When the quarry closed in August of 1957, he had to seek other employment. He worked
for Owens Yacht Company in Dundalk, Maryland and for Todd Steel in Point of Rocks,
Maryland. While working at Todd Steel, he was involved in an accident. His job was
to roll angle iron onto a conveyor so that the welders farther up the production
line would have it to complete their job. On this particular day Dad got the third
index finger of his left hand mashed between two pieces of steel. The doctor who
operated on the finger could not save it, and Dad ended up having the tip of the
finger amputated. He didn't lose enough of the finger where it would stop him
picking up anything, but it did impact his ability to play the mandolin.
  After the accident, Dad was reluctant to play the mandolin. He felt that he
could not play as well as he had before the accident. When I came home on leave
and asked him to play he would make excuses for why he couldn't play. Eventually,
we would wear him down and he would say "Okay, but remember, I can't hold down on
the strings the way I used to" or "Since the accident to this finger I can't play
as good". For the family it didn't make any difference that Dad couldn't play as well.

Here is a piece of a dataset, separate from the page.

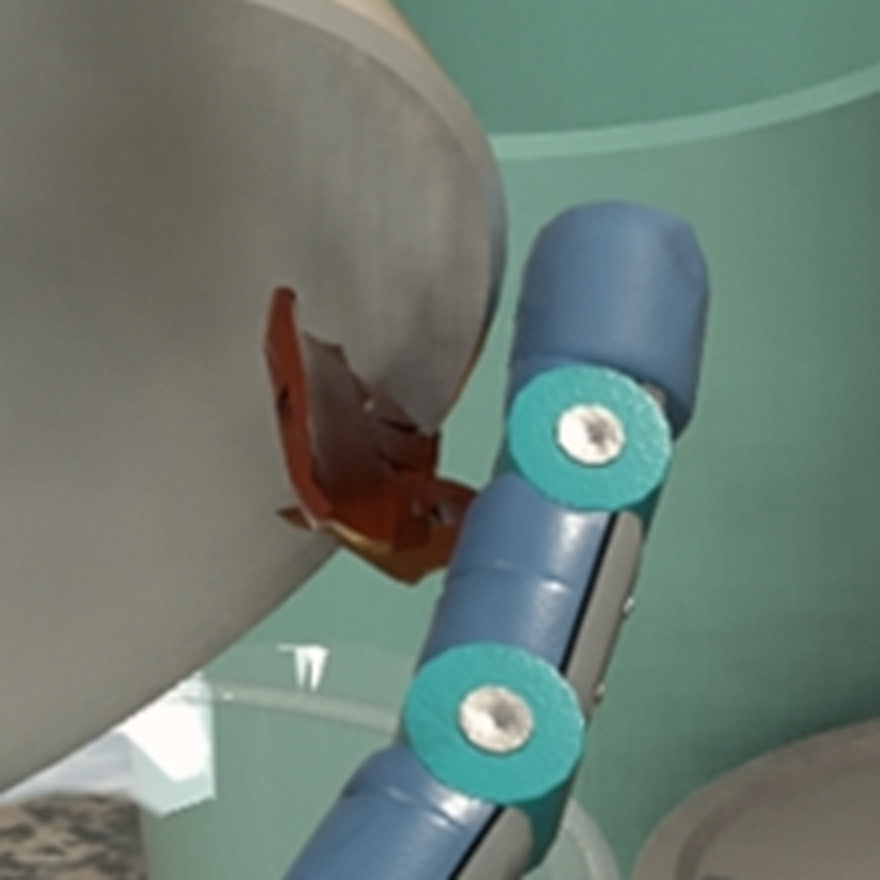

We were just glad that he would play. When he played the old mandolin it would carry
us back to a cheerful, happier time in our lives. "Davey, Davey Crockett, King of the
Wild Frontier", would again be heard in the little town of Bakerton, West Virginia.
  In August of 1993 my father was diagnosed with inoperable lung cancer. He chose not to
receive chemotherapy treatments so that he could live out the rest of his life in dignity.
About a week before his death, we asked Dad if he would play the mandolin for us. He made
excuses but said "okay". He knew it would probably be the last time he would play for us.
He tuned up the old mandolin and played a few notes. When I looked around, there was not a
dry eye in the family. We saw before us a quiet humble man with an inner strength that
comes from knowing God, and living with him in one's life. Dad would never play the mandolin
for us again. We felt at the time that he wouldn't have enough strength to play, and that
makes the memory of that day even stronger. Dad was doing something he had done all his life,
giving. As sick as he was, he was still pleasing others. Dad sure could play that Mandolin!